In de tussentijd ging hij nog ff lekker los op de alcoholische versnaperingen en ook ik liet me even gaan en dronk iedere dag als we samen waren meerdere wijntjes; we maakten plannen voor een laatste kroegentocht en nog een keer vet goed uit eten. En hoezeer een deel van mij hier ook van genoot, na twee weken begon ik al te merken dat ik minder goed in m’n vel zat en minder goed voor mezelf aan het zorgen was. Ik merkte dat ik begon te vitten op mijn lief over wanneer hij er dan een streep achter zou zetten. Als hij zou stoppen, kon ik er ook weer mee ophouden.

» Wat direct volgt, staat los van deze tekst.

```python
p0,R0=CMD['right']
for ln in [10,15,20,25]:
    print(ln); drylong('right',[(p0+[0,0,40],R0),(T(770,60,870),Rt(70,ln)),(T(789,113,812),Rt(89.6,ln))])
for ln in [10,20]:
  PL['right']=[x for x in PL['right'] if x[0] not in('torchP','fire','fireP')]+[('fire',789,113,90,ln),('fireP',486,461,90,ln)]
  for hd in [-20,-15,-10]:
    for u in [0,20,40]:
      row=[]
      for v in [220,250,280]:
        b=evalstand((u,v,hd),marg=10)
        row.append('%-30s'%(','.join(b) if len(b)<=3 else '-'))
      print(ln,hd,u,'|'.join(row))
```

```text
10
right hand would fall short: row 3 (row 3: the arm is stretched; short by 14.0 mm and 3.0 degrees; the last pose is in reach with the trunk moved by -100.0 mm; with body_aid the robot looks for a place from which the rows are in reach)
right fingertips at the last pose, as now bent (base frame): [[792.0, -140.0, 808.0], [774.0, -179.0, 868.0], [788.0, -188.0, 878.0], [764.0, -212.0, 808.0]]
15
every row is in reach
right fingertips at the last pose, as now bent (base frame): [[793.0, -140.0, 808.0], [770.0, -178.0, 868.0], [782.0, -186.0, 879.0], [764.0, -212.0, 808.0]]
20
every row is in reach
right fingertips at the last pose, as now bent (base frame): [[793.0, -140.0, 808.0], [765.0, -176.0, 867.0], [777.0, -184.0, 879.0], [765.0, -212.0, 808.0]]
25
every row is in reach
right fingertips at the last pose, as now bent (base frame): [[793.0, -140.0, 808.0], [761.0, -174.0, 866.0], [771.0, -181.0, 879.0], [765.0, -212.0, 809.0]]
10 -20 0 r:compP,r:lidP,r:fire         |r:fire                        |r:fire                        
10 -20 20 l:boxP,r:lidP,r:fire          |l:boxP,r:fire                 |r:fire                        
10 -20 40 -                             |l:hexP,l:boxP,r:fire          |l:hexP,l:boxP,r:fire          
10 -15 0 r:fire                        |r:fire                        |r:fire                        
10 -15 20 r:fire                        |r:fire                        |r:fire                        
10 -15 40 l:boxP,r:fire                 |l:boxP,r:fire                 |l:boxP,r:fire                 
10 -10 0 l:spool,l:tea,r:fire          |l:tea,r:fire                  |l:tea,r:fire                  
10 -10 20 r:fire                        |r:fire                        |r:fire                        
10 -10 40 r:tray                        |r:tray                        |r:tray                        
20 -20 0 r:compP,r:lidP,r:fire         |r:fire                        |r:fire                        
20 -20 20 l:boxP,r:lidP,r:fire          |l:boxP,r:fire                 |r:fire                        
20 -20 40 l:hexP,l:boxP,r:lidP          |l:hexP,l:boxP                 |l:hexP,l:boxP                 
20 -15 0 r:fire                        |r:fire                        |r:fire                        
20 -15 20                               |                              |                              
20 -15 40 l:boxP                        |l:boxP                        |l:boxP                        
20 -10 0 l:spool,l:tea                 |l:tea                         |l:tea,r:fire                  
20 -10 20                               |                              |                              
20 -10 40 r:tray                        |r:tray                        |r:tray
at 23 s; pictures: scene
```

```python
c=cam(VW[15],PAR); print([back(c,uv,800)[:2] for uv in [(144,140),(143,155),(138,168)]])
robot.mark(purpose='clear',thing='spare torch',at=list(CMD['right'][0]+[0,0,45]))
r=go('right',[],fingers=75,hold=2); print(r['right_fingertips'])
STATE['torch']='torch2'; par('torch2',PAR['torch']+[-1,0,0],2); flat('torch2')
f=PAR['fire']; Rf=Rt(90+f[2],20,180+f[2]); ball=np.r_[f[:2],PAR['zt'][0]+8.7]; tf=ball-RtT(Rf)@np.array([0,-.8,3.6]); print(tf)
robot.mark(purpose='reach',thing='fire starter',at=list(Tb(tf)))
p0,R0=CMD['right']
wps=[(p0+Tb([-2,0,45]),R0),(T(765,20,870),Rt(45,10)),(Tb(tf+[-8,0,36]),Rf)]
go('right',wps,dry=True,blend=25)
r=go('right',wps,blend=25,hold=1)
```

Ik had nog niet besloten wat ik wilde doen. Zou ik ook stoppen of alleen drinken als ik niet bij mijn vriend was? En als ik zou stoppen: voor hoelang dan? Nooit meer drinken klinkt zo definitief en voelt heftig..

Maar de zachte roep om vrij te zijn van deze afhankelijkheidsrelatie, om nee te mogen zeggen en te dealen met wat het bij me oproept, om afstand te nemen van dat wat zo lang deel is geweest van mijn persoonlijkheid en die van belangrijke figuren uit mijn familie, en wellicht ook van oud karma, het innerlijke besef dat stoppen de bedoeling is, werd sterker. En dus breide ik er, kort geleden, toch nog vrij abrupt een einde aan. Gestopt met drinken. Einde, schluss.

Maar ook: het begin van iets nieuws. Ik vind het spannend, want nu Jeroen zijn verantwoordelijkheid neemt, wat gaat er bij mij omhoog komen? Misschien heb ik al mijn onvrede wel op zijn drankgebruik geprojecteerd en als dat straks niet meer kan, wat heb ik dan nog aan te kijken?

Ik voel me een beetje nerveus als ik daaraan denk. Maar er zit ook een gevoel van verheugen en van dankbaarheid bij: we zijn stappen aan het zetten, er zit weer beweging in, we helpen elkaar naar een authentiekere versie van onszelf, een mooiere versie. We doen samen de online training van Jan Geurtz, ‘de verslaving voorbij’, en dat voelt goed.

Innerlijke vrijheid
Vrijheid zit ‘m niet alleen in vrijheid in de buitenwereld. Je kunt vrijheid hoog in het vaandel hebben, de covidprikken en de mondkapjes geweigerd hebbend, de avondklok aan je laars gelapt en naar alle vrijheidsdemo’s gaan, maar als je van binnen nog een slaaf bent van iets dat de macht heeft over jou, dan ben je niet vrij.